Many people have a hard time coming to terms with a non-afterlife. The response to “So what happens when you die?” is something like, “Probably nothing.” That’s unsettling for most.
The question is habitually posed with an incredulous air: “How could this be all there is to life?” It feels like a profound question. You might get a tingling feeling up your neck just thinking about it. How is it possible that this is it?
The afterlife is almost always synonymous with Heaven, that laurel for a life well lived in spite of tragedy and injustice. There is always Hell, but no one who knows anything about Hell actually thinks they’re going there even if they think they deserve it. So let’s continue with Heaven. To some, Heaven means living forever with sunshine that lacks radiation, green grass that never bruises, and every person or thing with whom you’ve ever been connected is impossibly happy and with you. It’s a very comfortable thought. Anything that goes wrong here will be corrected there. Heaven almost comes off as a place in which God himself ceases to be the importunate cricket he was on Earth and finally gets out of the way. After all, once you’ve made Heaven, what further demands could God possibly have of you?

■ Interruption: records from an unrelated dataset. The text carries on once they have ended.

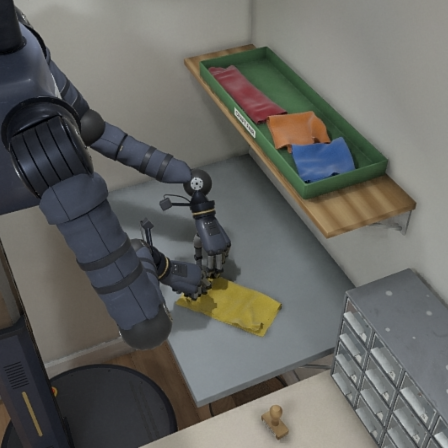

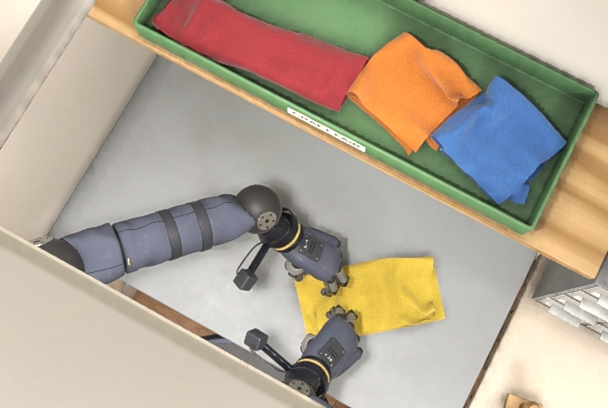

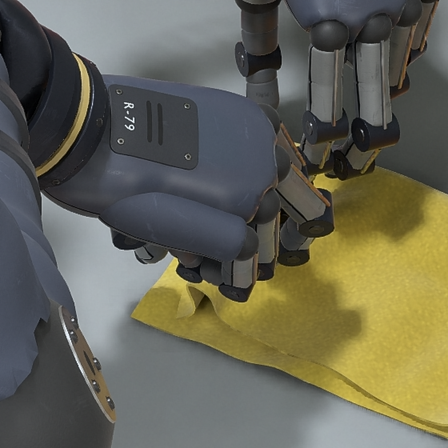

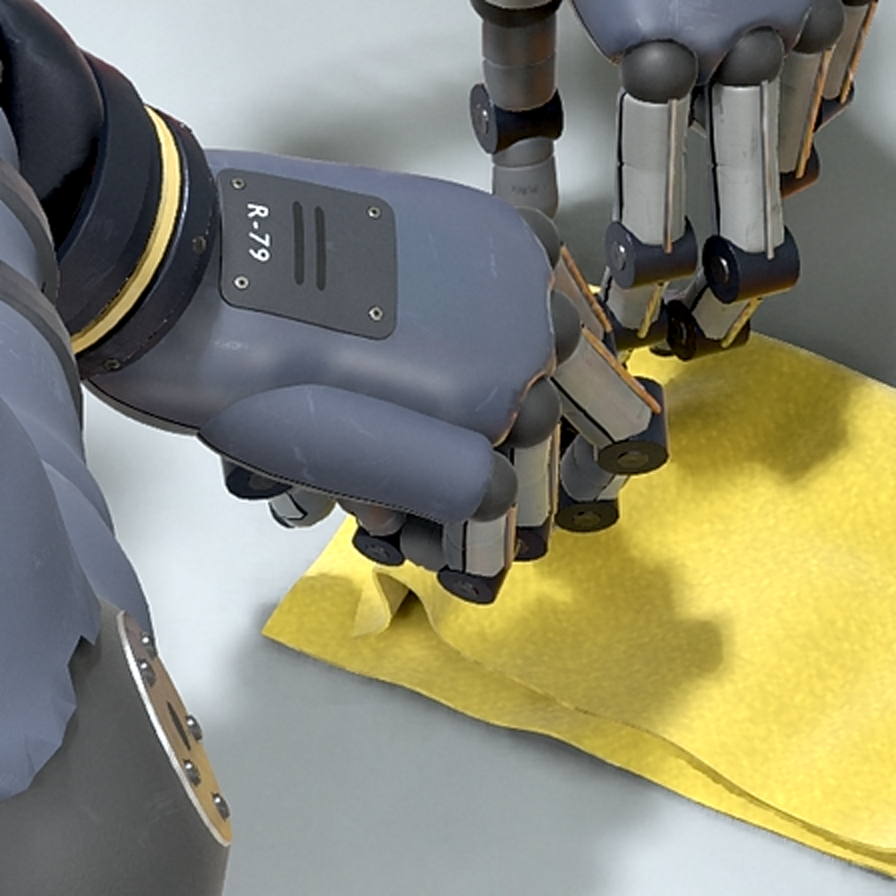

That is one popular look at Heaven. Intellectual Christians and theologians probably find that view naive even if it is appealing. There are others. I was personally more acquainted with the lugubrious portrait depicting Heaven as a place of perpetual worship and endless self-abasement. An eternity intoning ‘holy, holy, holy’ with a grand host of saints, casting crowns and jewels at the Lord’s feet again and again. Whatever Heaven was, I always hoped it wasn’t that. But the idea is that God is so multi-faceted, so immensely wonderful and magnificent that forever would not be enough time to comprehensively praise a single aspect of his being.
These are two familiar ideas of Heaven. Scripturally, neither is wholly correct. One goes too far here and neglects something else there, so let me instead give you a short summary of the biblical description.

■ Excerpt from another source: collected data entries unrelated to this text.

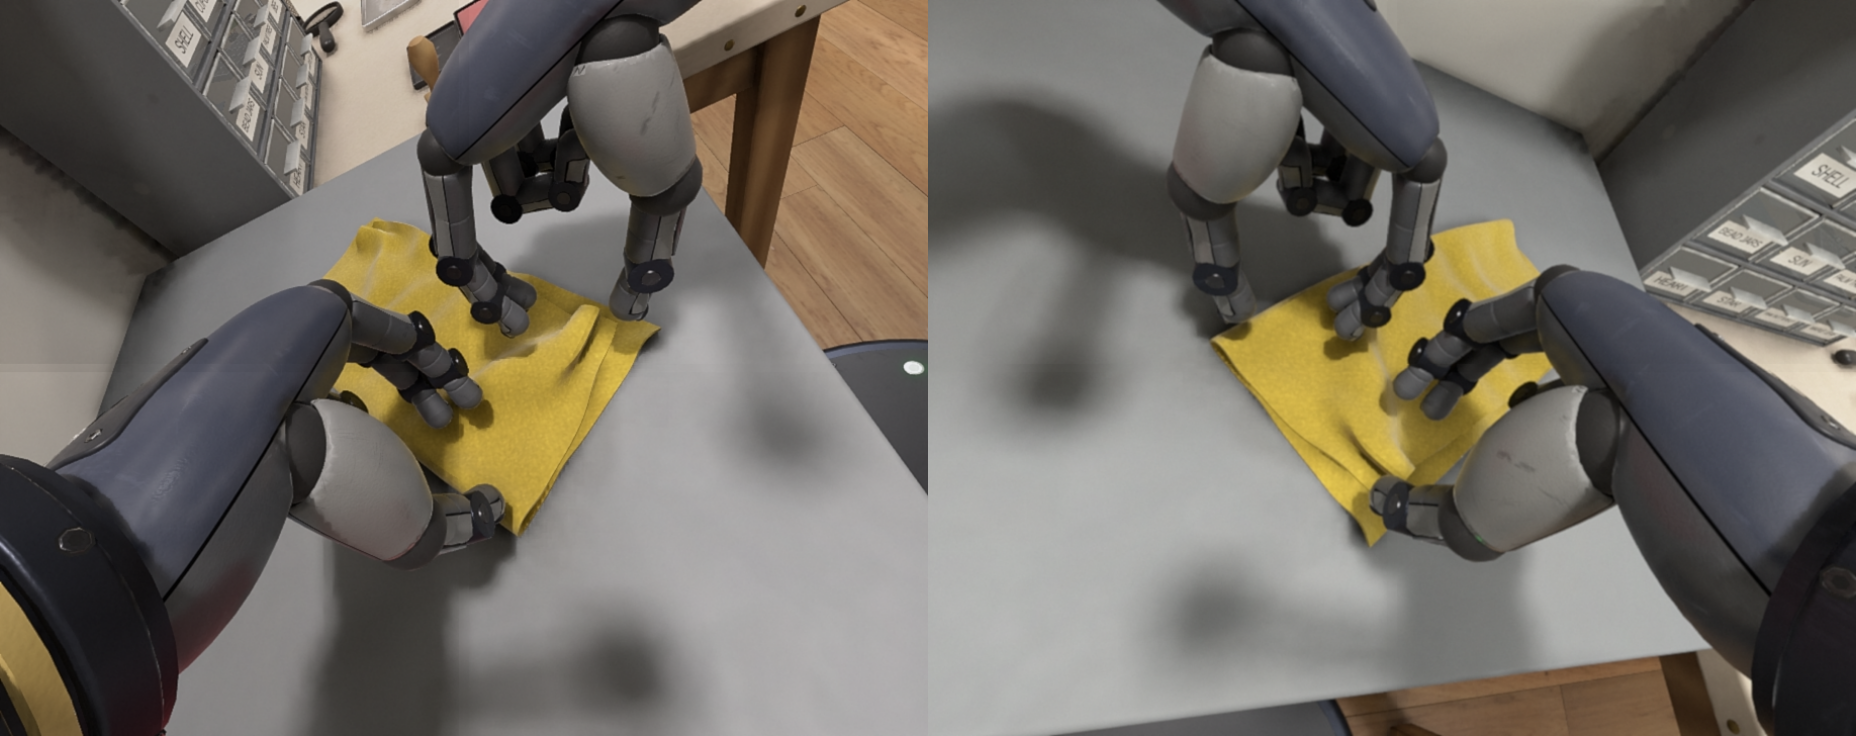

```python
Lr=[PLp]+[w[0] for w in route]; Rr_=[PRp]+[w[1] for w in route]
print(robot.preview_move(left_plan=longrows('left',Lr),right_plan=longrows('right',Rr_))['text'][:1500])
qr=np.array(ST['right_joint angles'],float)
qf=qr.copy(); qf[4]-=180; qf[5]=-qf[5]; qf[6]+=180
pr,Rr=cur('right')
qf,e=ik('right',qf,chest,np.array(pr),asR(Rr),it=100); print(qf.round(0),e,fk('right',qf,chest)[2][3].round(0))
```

God is more and greater than your grandest thought. After death, there is no gender or separation from God; no race, no earthly status, and no carnal flesh. God makes all things new, including you. There will be a new Heaven and Earth, and God will be worshipped for all eternity.
So what happens when you die? You melt away into eternity. You become something else completely. You become entirely not you.
The very simple point I want to offer is this: if there is no God and no afterlife, then nothing whatever happens. You cease. And if there is a God and afterlife, you still cease.
Doubtless to some Christian sects this plan sounds wonderful. They have been so caked in the dirt and slop of this world they want nothing more to do with it. They only want God, or they only want to want God. For them, that idea is a sustaining thought, the only reason worth living (or dying) for – so that one day they will meld into eternity and be One with the Lord.
But that is not the reality. If any of that were true, it would be the same as you dying and not living on, for what lives on is not you.
God making you different is not simply making you into something jubilant and holy; it’s changing you irrevocably. The core of who you are is no more in Heaven: “you” end. Whether there is an afterlife or not, in both instances, “you” disappear along with any physical thing you loved. You cannot possibly live the same life. Whatever Heaven is, it doesn’t preserve you, your friends, your family, your pets, or any other cherished thing.
If you die, you change. You change irretrievably. If you live, you change. If you go to Heaven, you change, change, change. You cannot stay the same anywhere, and change is certain death.
For some people, the thought of a non-afterlife brings feelings of melancholy and injustice, deprives both appetite and motivation. Something about it doesn’t sit right. It’s time to consider that the most appealing alternative yet presented, Heaven, fails to offer any real solution. Heaven comforts us because we make the ready assumption that it’s possible not to die, and that if it’s possible then it might be true – but we do end. We do, and we must – whether you believe our bodies dissolve into earth or into eternity.
It should not spoil life to imagine there is only one. Scarcity does not devalue a thing; it is in fact often the very thing we use to determine value. If only there were some way to reconstruct you after you die in a way that preserved the real you. But there isn’t. And there can’t be. All attempts even to imagine an alternative to death, including and especially Heaven, have failed.
So, what? So, live. Live your hardest and do good. Grow. Learn all that you can. Help others learn. Life can be wonderful and you can participate in that wonder. Do well knowing this is it, this is your chance. We’re no longer practicing. The curtain is up, the lights are on. Live.